Flinch: A Differentiable Framework for Field-Level Inference of Cosmological parameters from curved sky data

TL;DR

Flinch.jl tackles field-level cosmological inference on the sphere by delivering a fully differentiable, end-to-end framework that propagates map-level gradients to cosmological parameters via a differentiable $C_\ell(\boldsymbol{\theta})$ emulator. It combines a hierarchical spherical model with AD-enabled spherical harmonic transforms and gradient-based samplers (HMC/NUTS/MCLMC) to reconstruct maps and infer parameters directly from pixel data, bypassing intermediate likelihoods over summary statistics. In simulations with masked CMB temperature maps, Flinch.jl yields up to ~40% tighter constraints than pseudo-$C_\ell$ approaches, with MCLMC providing orders-of-magnitude gains in sampling efficiency. The work lays the groundwork for scalable, spin-field extensions and application to upcoming CMB and LSS surveys, enabling truly end-to-end, information-rich cosmological analyses.

Abstract

We present Flinch, a fully differentiable and high-performance framework for field-level inference on angular maps, developed to improve the flexibility and scalability of current methodologies. Flinch is integrated with differentiable cosmology tools, allowing gradients to propagate from individual map pixels directly to the underlying cosmological parameters. This architecture allows cosmological inference to be carried out directly from the map itself, bypassing the need to specify a likelihood for intermediate summary statistics.

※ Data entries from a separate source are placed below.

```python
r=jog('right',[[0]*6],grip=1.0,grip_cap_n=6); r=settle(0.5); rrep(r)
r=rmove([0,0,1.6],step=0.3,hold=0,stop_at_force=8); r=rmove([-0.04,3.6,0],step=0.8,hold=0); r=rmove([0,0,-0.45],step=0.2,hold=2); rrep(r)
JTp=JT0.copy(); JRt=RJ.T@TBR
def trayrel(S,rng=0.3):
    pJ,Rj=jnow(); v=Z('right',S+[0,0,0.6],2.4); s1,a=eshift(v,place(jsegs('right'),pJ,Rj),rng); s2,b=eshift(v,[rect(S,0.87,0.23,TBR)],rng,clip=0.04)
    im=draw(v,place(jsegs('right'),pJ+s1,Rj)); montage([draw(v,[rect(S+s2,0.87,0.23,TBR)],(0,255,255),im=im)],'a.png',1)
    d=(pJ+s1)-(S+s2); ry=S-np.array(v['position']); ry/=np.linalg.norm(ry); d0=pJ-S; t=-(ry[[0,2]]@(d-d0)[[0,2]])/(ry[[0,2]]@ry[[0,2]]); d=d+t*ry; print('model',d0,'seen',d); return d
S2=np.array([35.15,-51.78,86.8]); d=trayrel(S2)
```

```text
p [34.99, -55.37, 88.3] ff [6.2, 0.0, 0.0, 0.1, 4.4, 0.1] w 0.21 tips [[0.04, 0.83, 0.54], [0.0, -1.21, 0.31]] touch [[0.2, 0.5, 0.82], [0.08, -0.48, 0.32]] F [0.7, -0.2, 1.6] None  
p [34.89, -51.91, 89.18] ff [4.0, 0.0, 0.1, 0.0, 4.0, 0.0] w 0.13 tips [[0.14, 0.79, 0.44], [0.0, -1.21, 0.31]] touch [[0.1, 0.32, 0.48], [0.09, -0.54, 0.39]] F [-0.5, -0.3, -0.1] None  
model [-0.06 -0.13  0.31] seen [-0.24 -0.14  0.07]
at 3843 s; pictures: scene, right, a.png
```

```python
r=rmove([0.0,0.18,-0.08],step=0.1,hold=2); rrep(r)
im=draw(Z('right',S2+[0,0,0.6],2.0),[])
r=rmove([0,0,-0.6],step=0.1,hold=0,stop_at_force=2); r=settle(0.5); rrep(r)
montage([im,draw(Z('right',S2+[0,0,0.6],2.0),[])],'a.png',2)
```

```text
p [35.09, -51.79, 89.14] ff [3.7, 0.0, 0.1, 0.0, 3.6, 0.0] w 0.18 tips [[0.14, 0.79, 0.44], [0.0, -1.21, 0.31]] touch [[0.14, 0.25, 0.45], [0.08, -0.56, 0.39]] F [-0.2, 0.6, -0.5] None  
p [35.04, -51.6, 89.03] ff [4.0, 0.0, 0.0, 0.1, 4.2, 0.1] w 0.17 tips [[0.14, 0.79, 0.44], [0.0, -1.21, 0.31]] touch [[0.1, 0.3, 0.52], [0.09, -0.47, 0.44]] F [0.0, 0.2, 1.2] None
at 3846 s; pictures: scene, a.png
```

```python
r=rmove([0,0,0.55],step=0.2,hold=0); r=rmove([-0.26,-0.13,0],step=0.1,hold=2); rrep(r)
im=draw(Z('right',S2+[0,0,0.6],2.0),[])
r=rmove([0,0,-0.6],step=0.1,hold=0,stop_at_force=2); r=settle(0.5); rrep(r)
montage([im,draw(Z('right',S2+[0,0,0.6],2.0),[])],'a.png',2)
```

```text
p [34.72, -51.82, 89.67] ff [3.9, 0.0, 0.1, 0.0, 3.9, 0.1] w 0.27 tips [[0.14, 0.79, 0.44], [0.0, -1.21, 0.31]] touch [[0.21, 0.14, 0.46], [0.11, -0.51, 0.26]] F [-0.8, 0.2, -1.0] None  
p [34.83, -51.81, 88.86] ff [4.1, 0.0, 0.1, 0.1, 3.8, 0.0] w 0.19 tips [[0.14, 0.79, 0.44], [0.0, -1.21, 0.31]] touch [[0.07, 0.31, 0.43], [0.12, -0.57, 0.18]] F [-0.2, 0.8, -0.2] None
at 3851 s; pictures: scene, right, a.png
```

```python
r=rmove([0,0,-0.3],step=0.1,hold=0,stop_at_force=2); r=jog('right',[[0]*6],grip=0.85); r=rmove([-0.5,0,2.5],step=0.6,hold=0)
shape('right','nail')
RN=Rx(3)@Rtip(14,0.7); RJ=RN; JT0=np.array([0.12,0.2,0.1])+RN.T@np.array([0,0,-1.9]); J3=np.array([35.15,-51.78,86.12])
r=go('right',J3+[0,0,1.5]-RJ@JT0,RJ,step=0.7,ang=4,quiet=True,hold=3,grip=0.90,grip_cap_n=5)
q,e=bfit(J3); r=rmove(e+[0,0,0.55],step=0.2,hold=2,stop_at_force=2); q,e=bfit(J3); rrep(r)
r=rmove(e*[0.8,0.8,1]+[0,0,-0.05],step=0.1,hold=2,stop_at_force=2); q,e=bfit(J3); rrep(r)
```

Using simulated, masked CMB temperature maps, we validate our pipeline by reconstructing both maps and angular power spectra, and we perform cosmological parameter inference with competitive precision. In comparison with the standard pseudo-$C_\ell$ approach, Flinch delivers substantially tighter constraints, with error bars reduced by up to 40%. Among the gradient-based samplers routinely employed in field-level analyses, we further show that MicroCanonical Langevin Monte Carlo provides orders-of-magnitude improvements in sampling efficiency over currently employed Hamiltonian Monte Carlo samplers, greatly reducing computational expense.

Figures (11)

• Figure 1: Pictorial representation for our Bayesian hierarchical models. Left: baseline model following Loureiro_2023. A prior on the angular power spectra, $\pi(\mathbf{C})$, specifies the statistics of the latent field. Given these spectra, latent spherical-harmonic coefficients $\mathbf{a}$ are drawn from a zero-mean Gaussian with covariance set by $\mathbf{C}$. The observed data $\mathbf{d}$ are then generated from the likelihood $\mathcal{L}(\mathbf{d}|\mathbf{a},\mathbf{N})$, which combines the latent field with an additive noise component described by the covariance $\mathbf{N}$. Right: extended model introducing parameter vectors $\boldsymbol{\theta}$ with prior $\pi(\boldsymbol{\theta})$. The power spectra are no longer free variables but are tied to the parameters through the deterministic mapping $\mathbf{C}(\boldsymbol{\theta})$, implemented by a Dirac constraint. This reparameterization shifts the prior information from $\mathbf{C}$ to $\boldsymbol{\theta}$ while leaving the latent field layer $\mathbf{a}$ and the likelihood unchanged, enabling direct inference of the parameters from the data within the same generative structure.
• Figure 2: Example of an adjoint-aware wrapper for a spherical-harmonic transform. The forward pass converts a set of harmonic coefficients alm into a map, while the pullback reconstructs the gradient in harmonic space by reusing the same routine and applying the parity fix for the highest modes. This illustrates how AD support can be added with only a few lines of code, once the mathematical rules are derived.
• Figure 3: Reconstruction of a masked, noisy field. Panels: (a) fiducial noiseless map; for each reconstruction method, we show the mean map and the per‑pixel standard deviation: HMC (c–d), NUTS (e–f), and MCLMC (g–h). All maps share the same color scale. The uncertainty panels highlight higher variance within the masked region, while the mean reconstructions recover the large-scale structure beneath the mask.
• Figure 4: Pixel residuals normalized by the recovered per-pixel uncertainty. For NUTS and MCLMC, the residual distributions nearly perfectly overlap a standard normal ($\mu=0$, $\sigma^2=1$), consistent with their high degree of convergence. In contrast, HMC shows a slight deviation from this behavior, reflecting its comparatively weaker convergence.
• Figure 5: Power spectrum comparison. The dashed curve shows the underlying input (fiducial) theory, while the markers display the reconstructed spectra with their $3\sigma$ standard deviations. The lower panel reports residuals normalized by their corresponding standard deviations, highlighting consistency with the fiducial model across scales. For clarity, we rebinned the entire $C_\ell$'s range so that each bin contains 11 multipoles.